5. Juni 2018
Der schnellste Weg zum Notfall
Von Daniel Pohselt
Schlägt Robert Fritzes Pager Alarm, muss es schnell gehen. Nur zwei Minuten – nachts drei – bleiben dem Notfallmediziner, um ins Auto zu springen. 18 Minuten später soll er zur Stelle sein. Dann steht er Unfallopfern im Straßenverkehr zur Seite oder hilft als Erstversorger bei akuten medizinischen Notfällen. Insgesamt 32 Notarztstützpunkte gibt es in Niederösterreich. Dienstlich unterwegs ist Fritze in Krems. Nicht bei jedem Einsatz, weiß der gebürtige Wiener, im Hauptberuf Anästhesist am Uni-Klinikum Krems, ist die zeitliche Vorgabe zu halten. Schwer wird es in entlegenen Gemeinden wie Lunz am See oder Schwarzau im Gebirge. Dorthin bricht mitunter gleich der Helikopter auf. An der Verteilung der Notarztstationen gibt es dennoch wenig zu kritisieren.
In seinem berufsbegleitenden Informatikstudium errechnete Fritze, dass rund 90 Prozent der 1,7 Millionen Niederösterreicher innerhalb von 20 Minuten erreicht werden. Vorlesungen zu mathematischen Optimierungsverfahren machten ihn aber neugierig: Ist eine noch effizientere Abdeckung durch eine andere Verteilung der Notarztstandorte denkbar?
Schon in den Achtzigern untersuchten Forscher in der texanischen Metropole Austin, an welchen geografischen Koordinaten eine medizinische Erstversorgung Sinn macht – und fütterten dazu ihre Computer mit Daten. Mangels detaillierter elektronischer Straßenkarte blieb vieles vage. In Fritzes Projekt – beteiligt waren das Forschungsinstitut AIT und die Uni Wien – fehlte es dagegen nicht an technischen Möglichkeiten.
Drei zusätzliche Stützpunkte
Von der Verkehrsdatenplattform GIP.at erhielt man einen vollständigen digitalen Straßengrafen. Die Geoinformatikerin Anita Graser vom AIT errechnete innerhalb eines über ganz Niederösterreich gelegten Rasters aus exakt 11.641 Zellen – jede einen Quadratkilometer groß – die jeweils kürzesten Straßenverbindungen.
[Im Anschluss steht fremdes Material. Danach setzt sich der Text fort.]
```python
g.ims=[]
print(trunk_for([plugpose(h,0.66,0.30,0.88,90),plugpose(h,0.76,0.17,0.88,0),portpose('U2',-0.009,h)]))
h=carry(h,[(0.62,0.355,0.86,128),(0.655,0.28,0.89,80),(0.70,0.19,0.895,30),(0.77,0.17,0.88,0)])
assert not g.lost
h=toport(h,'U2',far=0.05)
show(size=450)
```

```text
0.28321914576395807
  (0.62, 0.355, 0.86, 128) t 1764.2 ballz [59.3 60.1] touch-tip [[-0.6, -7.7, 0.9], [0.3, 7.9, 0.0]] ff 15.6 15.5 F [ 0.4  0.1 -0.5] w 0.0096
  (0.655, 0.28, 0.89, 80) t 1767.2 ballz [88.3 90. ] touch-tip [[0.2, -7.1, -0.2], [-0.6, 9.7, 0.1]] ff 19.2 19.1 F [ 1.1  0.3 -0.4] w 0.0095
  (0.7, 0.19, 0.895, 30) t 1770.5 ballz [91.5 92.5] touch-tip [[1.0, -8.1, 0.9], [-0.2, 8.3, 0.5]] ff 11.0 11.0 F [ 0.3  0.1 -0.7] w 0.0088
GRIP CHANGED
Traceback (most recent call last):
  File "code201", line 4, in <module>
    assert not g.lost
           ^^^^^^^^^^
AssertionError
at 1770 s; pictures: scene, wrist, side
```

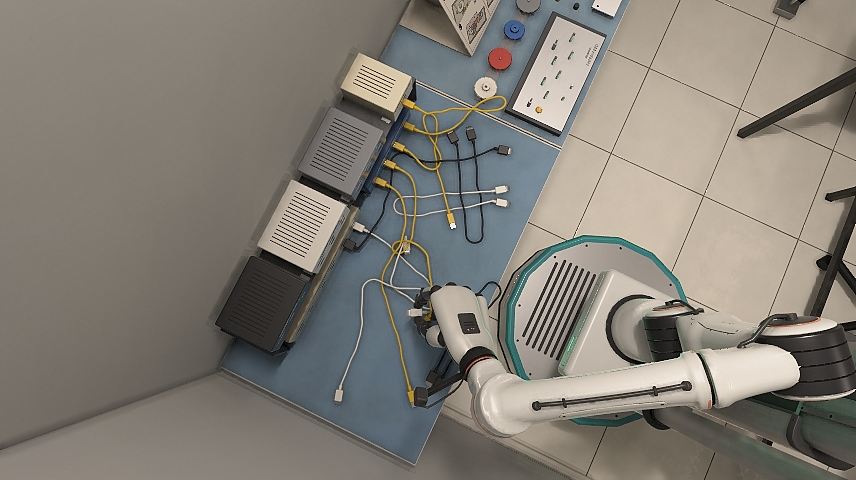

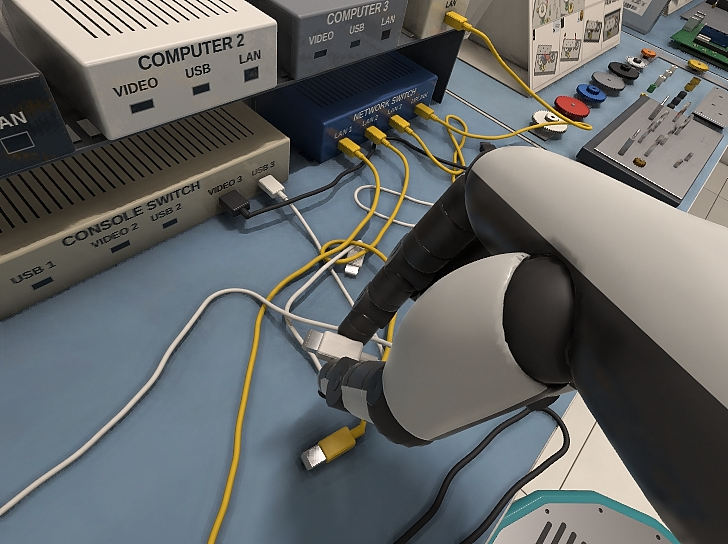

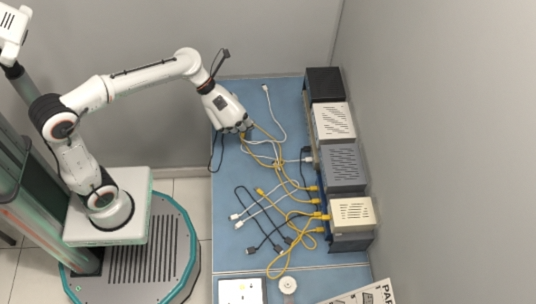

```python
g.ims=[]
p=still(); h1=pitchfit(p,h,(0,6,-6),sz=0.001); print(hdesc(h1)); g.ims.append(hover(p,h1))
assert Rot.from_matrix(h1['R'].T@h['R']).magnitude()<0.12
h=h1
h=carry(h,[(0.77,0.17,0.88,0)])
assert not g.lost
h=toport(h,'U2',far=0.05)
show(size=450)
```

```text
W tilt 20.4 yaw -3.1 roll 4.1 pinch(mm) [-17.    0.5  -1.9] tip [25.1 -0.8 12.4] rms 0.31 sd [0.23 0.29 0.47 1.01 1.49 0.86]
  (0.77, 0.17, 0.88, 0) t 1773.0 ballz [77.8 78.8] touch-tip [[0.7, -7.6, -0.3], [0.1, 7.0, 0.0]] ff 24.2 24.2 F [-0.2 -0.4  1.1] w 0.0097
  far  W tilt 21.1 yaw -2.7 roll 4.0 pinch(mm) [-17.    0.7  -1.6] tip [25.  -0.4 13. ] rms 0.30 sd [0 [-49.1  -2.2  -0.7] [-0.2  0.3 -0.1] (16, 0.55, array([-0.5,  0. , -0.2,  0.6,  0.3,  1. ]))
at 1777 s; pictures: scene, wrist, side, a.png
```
Verfeinert wurde das Modell durch die Zahl der Hauptwohnsitzgemeldeten und Details zum Pendlerverkehr. All dies floss in einen Algorithmus ein. „Er liefert ein Maß dafür, wie weit das Ergebnis von der besten Lösung entfernt ist“, erklärt Fritze. Hilfe beim Aufsetzen und Optimieren der Funktion kam vom Statistiker Markus Sinnl, 2016 Forschungsassistent an der Uni Wien.
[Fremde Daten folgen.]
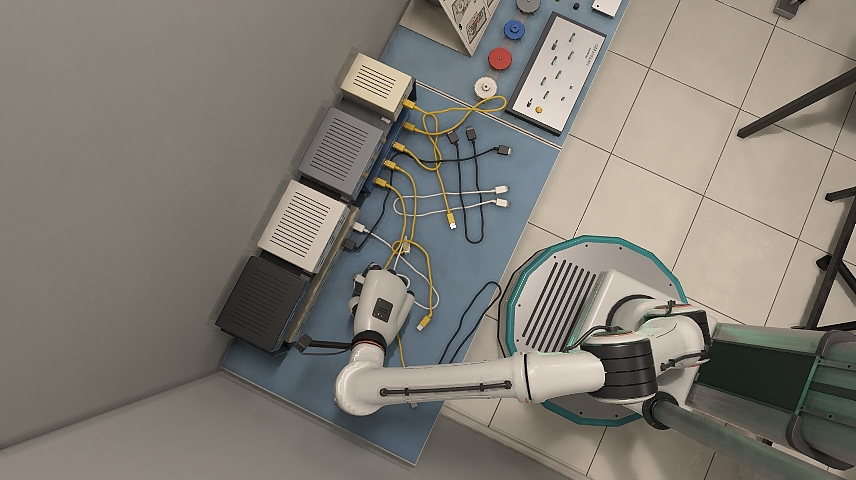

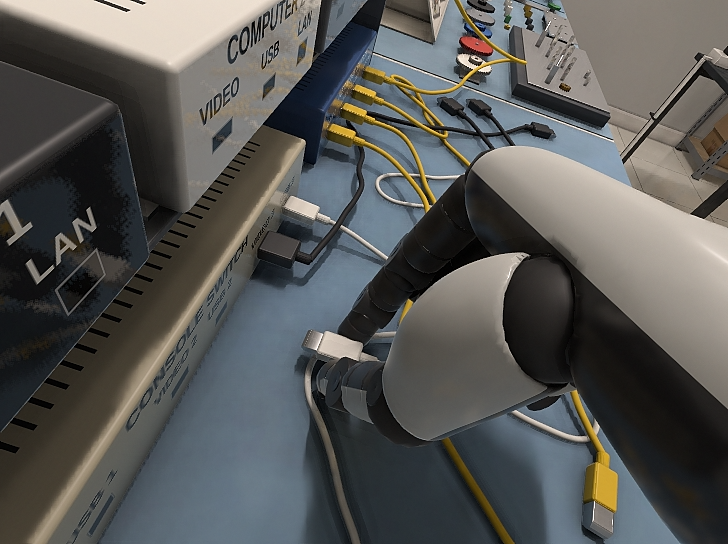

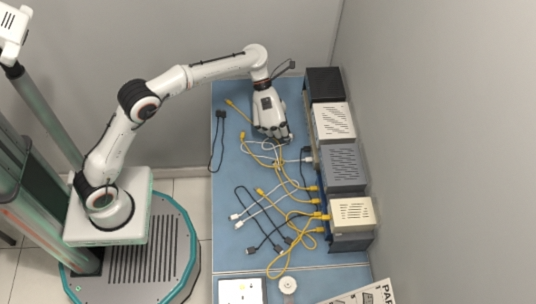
Dann wurde gerechnet. Fritze mietete dafür einen Computer mit 64 Parallelprozessoren. Am Ende stand fest: Eine zeitgerechte Versorgung von mehr als 95 Prozent aller Niederösterreicher ist relativ leicht erreichbar. Es müssten dafür die 32 Notarztstationen neu auf Landeskrankenhäuser und Rettungsstützpunkte, etwa die des Roten Kreuzes, verteilt werden. Und es brauchte drei zusätzliche Stationen an Rettungsstützpunkten. Auch in anderen Ländern hätte der Algorithmus Potenzial. Die einzigen Voraussetzungen: „Eine digitale Straßenkarte und Zugriff auf Bevölkerungszahlen“, so Fritze.